Plaintiffs contend the trial court erred by granting defendant AGFS' motion for summary judgment in that Bell's misconduct occurred within the scope of his employment because Bell, as branch manager, was involved in all the daily operations of the branch office, including the supervision and hiring of Mrs. Watts. Specifically, plaintiffs assert that Bell would assault Mrs. Watts under the guise of taking her into the bathroom to discuss ordering cleaning supplies or showing her how to operate the thermostat.
For an employee's wrongful act to be done in the scope of his employment, it must be “in furtherance of the principal's business and for the purpose of accomplishing the duties of his employment.” Mercier v. Daniels, 139 N.C.App. 588, 592, 533 S.E.2d 877, 880 (2000). “If an employee departs from that purpose to accomplish a purpose of his own, the principal is not liable.” Troxler v. Charter Mandala Ctr., 89 N.C.App. 268, 271, 365 S.E.2d 665, 668,disc. review denied,322 N.C. 838, 371 S.E.2d 284 (1988). Intentional torts are rarely deemed to be in the scope of an employee's employment. Medlin v. Bass, 327 N.C. 587, 594, 398 S .E.2d 460, 464 (1990).
This Court has considered similar cases involving sexual harassment and assault in the workplace and has determined that even if the wrongdoer was performing functions of his job at the time of the assault, it was not within the scope of his employment. See, e.g., Stanley v. Brooks, 112 N.C.App. 609, 613–14, 436 S.E.2d 272, 275 (1993) (holding a car salesman who sexually assaulted a customer during a test drive was not acting in the scope of his employment), disc. review denied, 335 N.C. 772, 442 S.E.2d 521 (1994); Brown v.

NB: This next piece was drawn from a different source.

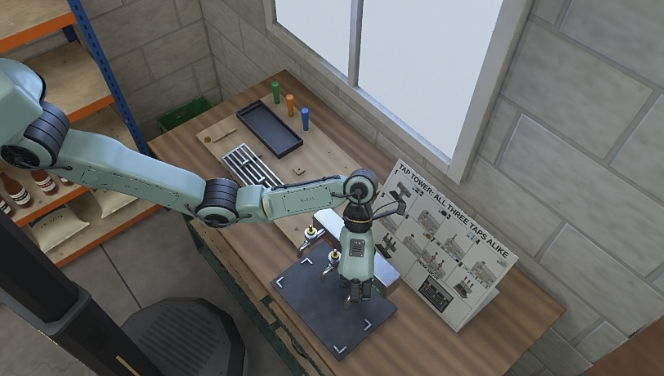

Burlington Indus., Inc., 93 N.C.App. 431, 437, 378 S.E.2d 232, 235 (1989) (holding there was no evidence that a manager was acting in the scope of his employment and in furtherance of the company's business when he sexually harassed plaintiff employee), cert. granted, 325 N.C. 704, 387 S.E.2d 55,disc. review improvidently allowed,326 N.C. 356, 388 S.E.2d 769 (1990).

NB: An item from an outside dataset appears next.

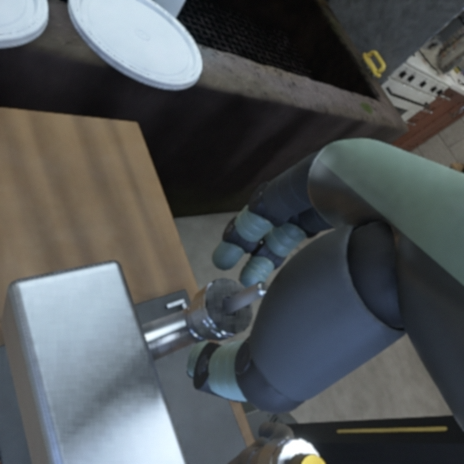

Here, even though the nature of Bell's management position put him in a position of control, we do not believe his actions could be in any way interpreted as being in furtherance of defendant AGFS' business or for the purpose of accomplishing his job as manager. Rather, as in Hogan, we believe Bell “was acting in pursuit of some corrupt or lascivious purpose of his own.” Hogan, 79 N.C.App. at 492, 340 S.E.2d at 122. Therefore, we reject plaintiffs' argument that Bell's conduct was in the scope of his employment.
II.
Plaintiffs next contend there is a genuine issue of fact as to defendant AGFS' intention to ratify Bell's wrongful conduct because defendant AGFS had all the material facts but failed to terminate Bell for six months after the incident while indirectly “firing” Mrs. Watts.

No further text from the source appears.